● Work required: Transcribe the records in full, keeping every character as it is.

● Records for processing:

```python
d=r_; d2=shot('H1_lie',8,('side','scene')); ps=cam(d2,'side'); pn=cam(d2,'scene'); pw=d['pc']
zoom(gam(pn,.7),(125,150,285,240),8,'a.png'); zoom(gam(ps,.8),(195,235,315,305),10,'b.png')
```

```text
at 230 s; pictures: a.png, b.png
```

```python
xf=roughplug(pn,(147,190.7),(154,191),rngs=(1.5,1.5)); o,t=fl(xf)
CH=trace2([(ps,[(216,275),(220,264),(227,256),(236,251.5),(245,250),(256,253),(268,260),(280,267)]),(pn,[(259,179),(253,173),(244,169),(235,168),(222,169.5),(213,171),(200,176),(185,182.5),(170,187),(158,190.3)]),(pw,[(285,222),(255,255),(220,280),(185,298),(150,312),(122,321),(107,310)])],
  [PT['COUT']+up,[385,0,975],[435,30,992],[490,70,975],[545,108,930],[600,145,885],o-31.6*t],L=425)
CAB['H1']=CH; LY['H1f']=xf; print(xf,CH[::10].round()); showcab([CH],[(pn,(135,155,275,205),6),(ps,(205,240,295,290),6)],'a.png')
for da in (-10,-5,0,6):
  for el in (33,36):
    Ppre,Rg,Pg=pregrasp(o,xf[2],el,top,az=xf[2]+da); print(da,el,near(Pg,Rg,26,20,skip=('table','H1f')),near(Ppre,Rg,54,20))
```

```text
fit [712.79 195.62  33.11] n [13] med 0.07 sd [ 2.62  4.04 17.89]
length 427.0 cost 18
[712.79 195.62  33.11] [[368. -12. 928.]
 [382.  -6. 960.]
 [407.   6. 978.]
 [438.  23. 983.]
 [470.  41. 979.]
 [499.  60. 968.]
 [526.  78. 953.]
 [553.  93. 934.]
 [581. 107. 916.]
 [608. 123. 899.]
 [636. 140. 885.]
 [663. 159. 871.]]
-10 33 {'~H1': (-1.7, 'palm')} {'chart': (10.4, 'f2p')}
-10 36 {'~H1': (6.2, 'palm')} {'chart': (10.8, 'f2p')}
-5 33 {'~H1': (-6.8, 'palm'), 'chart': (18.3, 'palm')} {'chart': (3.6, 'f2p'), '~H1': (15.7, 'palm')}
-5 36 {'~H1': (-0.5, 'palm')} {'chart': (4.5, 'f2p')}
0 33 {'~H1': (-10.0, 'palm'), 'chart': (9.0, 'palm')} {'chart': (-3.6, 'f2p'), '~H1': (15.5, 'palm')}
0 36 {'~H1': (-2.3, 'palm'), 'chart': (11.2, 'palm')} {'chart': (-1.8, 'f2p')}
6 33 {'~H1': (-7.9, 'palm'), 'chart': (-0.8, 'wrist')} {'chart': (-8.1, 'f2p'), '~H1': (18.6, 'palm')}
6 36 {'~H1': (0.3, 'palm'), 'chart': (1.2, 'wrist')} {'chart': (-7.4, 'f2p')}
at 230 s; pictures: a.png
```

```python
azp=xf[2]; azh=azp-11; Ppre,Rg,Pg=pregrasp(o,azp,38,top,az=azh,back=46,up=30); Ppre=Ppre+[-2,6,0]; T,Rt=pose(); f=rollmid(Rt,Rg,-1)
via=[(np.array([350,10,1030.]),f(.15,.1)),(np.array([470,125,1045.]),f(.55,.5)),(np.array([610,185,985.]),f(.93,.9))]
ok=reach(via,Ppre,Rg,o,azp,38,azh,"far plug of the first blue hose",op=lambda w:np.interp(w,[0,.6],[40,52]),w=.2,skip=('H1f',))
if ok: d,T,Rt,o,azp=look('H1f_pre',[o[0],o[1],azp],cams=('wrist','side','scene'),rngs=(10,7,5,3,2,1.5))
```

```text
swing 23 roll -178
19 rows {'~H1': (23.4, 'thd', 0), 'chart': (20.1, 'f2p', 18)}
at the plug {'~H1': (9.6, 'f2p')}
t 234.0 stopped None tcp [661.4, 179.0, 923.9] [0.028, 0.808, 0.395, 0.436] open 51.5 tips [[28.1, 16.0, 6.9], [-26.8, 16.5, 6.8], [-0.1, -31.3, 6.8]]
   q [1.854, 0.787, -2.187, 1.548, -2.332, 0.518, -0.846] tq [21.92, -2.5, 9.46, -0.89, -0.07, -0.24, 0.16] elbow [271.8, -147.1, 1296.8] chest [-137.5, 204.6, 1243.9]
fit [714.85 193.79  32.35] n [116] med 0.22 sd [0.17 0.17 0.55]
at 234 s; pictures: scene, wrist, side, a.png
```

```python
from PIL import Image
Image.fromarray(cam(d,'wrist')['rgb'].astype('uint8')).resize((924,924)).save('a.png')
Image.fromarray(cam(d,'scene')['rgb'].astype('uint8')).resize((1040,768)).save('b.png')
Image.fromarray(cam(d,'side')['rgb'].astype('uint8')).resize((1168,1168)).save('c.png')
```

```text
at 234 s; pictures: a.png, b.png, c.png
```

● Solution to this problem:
```python
d=r_; d2=shot('H1_lie',8,('side','scene')); ps=cam(d2,'side'); pn=cam(d2,'scene'); pw=d['pc']
zoom(gam(pn,.7),(125,150,285,240),8,'a.png'); zoom(gam(ps,.8),(195,235,315,305),10,'b.png')
```

```text
at 230 s; pictures: a.png, b.png
```

```python
xf=roughplug(pn,(147,190.7),(154,191),rngs=(1.5,1.5)); o,t=fl(xf)
CH=trace2([(ps,[(216,275),(220,264),(227,256),(236,251.5),(245,250),(256,253),(268,260),(280,267)]),(pn,[(259,179),(253,173),(244,169),(235,168),(222,169.5),(213,171),(200,176),(185,182.5),(170,187),(158,190.3)]),(pw,[(285,222),(255,255),(220,280),(185,298),(150,312),(122,321),(107,310)])],
  [PT['COUT']+up,[385,0,975],[435,30,992],[490,70,975],[545,108,930],[600,145,885],o-31.6*t],L=425)
CAB['H1']=CH; LY['H1f']=xf; print(xf,CH[::10].round()); showcab([CH],[(pn,(135,155,275,205),6),(ps,(205,240,295,290),6)],'a.png')
for da in (-10,-5,0,6):
  for el in (33,36):
    Ppre,Rg,Pg=pregrasp(o,xf[2],el,top,az=xf[2]+da); print(da,el,near(Pg,Rg,26,20,skip=('table','H1f')),near(Ppre,Rg,54,20))
```

```text
fit [712.79 195.62  33.11] n [13] med 0.07 sd [ 2.62  4.04 17.89]
length 427.0 cost 18
[712.79 195.62  33.11] [[368. -12. 928.]
 [382.  -6. 960.]
 [407.   6. 978.]
 [438.  23. 983.]
 [470.  41. 979.]
 [499.  60. 968.]
 [526.  78. 953.]
 [553.  93. 934.]
 [581. 107. 916.]
 [608. 123. 899.]
 [636. 140. 885.]
 [663. 159. 871.]]
-10 33 {'~H1': (-1.7, 'palm')} {'chart': (10.4, 'f2p')}
-10 36 {'~H1': (6.2, 'palm')} {'chart': (10.8, 'f2p')}
-5 33 {'~H1': (-6.8, 'palm'), 'chart': (18.3, 'palm')} {'chart': (3.6, 'f2p'), '~H1': (15.7, 'palm')}
-5 36 {'~H1': (-0.5, 'palm')} {'chart': (4.5, 'f2p')}
0 33 {'~H1': (-10.0, 'palm'), 'chart': (9.0, 'palm')} {'chart': (-3.6, 'f2p'), '~H1': (15.5, 'palm')}
0 36 {'~H1': (-2.3, 'palm'), 'chart': (11.2, 'palm')} {'chart': (-1.8, 'f2p')}
6 33 {'~H1': (-7.9, 'palm'), 'chart': (-0.8, 'wrist')} {'chart': (-8.1, 'f2p'), '~H1': (18.6, 'palm')}
6 36 {'~H1': (0.3, 'palm'), 'chart': (1.2, 'wrist')} {'chart': (-7.4, 'f2p')}
at 230 s; pictures: a.png
```

```python
azp=xf[2]; azh=azp-11; Ppre,Rg,Pg=pregrasp(o,azp,38,top,az=azh,back=46,up=30); Ppre=Ppre+[-2,6,0]; T,Rt=pose(); f=rollmid(Rt,Rg,-1)
via=[(np.array([350,10,1030.]),f(.15,.1)),(np.array([470,125,1045.]),f(.55,.5)),(np.array([610,185,985.]),f(.93,.9))]
ok=reach(via,Ppre,Rg,o,azp,38,azh,"far plug of the first blue hose",op=lambda w:np.interp(w,[0,.6],[40,52]),w=.2,skip=('H1f',))
if ok: d,T,Rt,o,azp=look('H1f_pre',[o[0],o[1],azp],cams=('wrist','side','scene'),rngs=(10,7,5,3,2,1.5))
```

```text
swing 23 roll -178
19 rows {'~H1': (23.4, 'thd', 0), 'chart': (20.1, 'f2p', 18)}
at the plug {'~H1': (9.6, 'f2p')}
t 234.0 stopped None tcp [661.4, 179.0, 923.9] [0.028, 0.808, 0.395, 0.436] open 51.5 tips [[28.1, 16.0, 6.9], [-26.8, 16.5, 6.8], [-0.1, -31.3, 6.8]]
   q [1.854, 0.787, -2.187, 1.548, -2.332, 0.518, -0.846] tq [21.92, -2.5, 9.46, -0.89, -0.07, -0.24, 0.16] elbow [271.8, -147.1, 1296.8] chest [-137.5, 204.6, 1243.9]
fit [714.85 193.79  32.35] n [116] med 0.22 sd [0.17 0.17 0.55]
at 234 s; pictures: scene, wrist, side, a.png
```

```python
from PIL import Image
Image.fromarray(cam(d,'wrist')['rgb'].astype('uint8')).resize((924,924)).save('a.png')
Image.fromarray(cam(d,'scene')['rgb'].astype('uint8')).resize((1040,768)).save('b.png')
Image.fromarray(cam(d,'side')['rgb'].astype('uint8')).resize((1168,1168)).save('c.png')
```

```text
at 234 s; pictures: a.png, b.png, c.png
```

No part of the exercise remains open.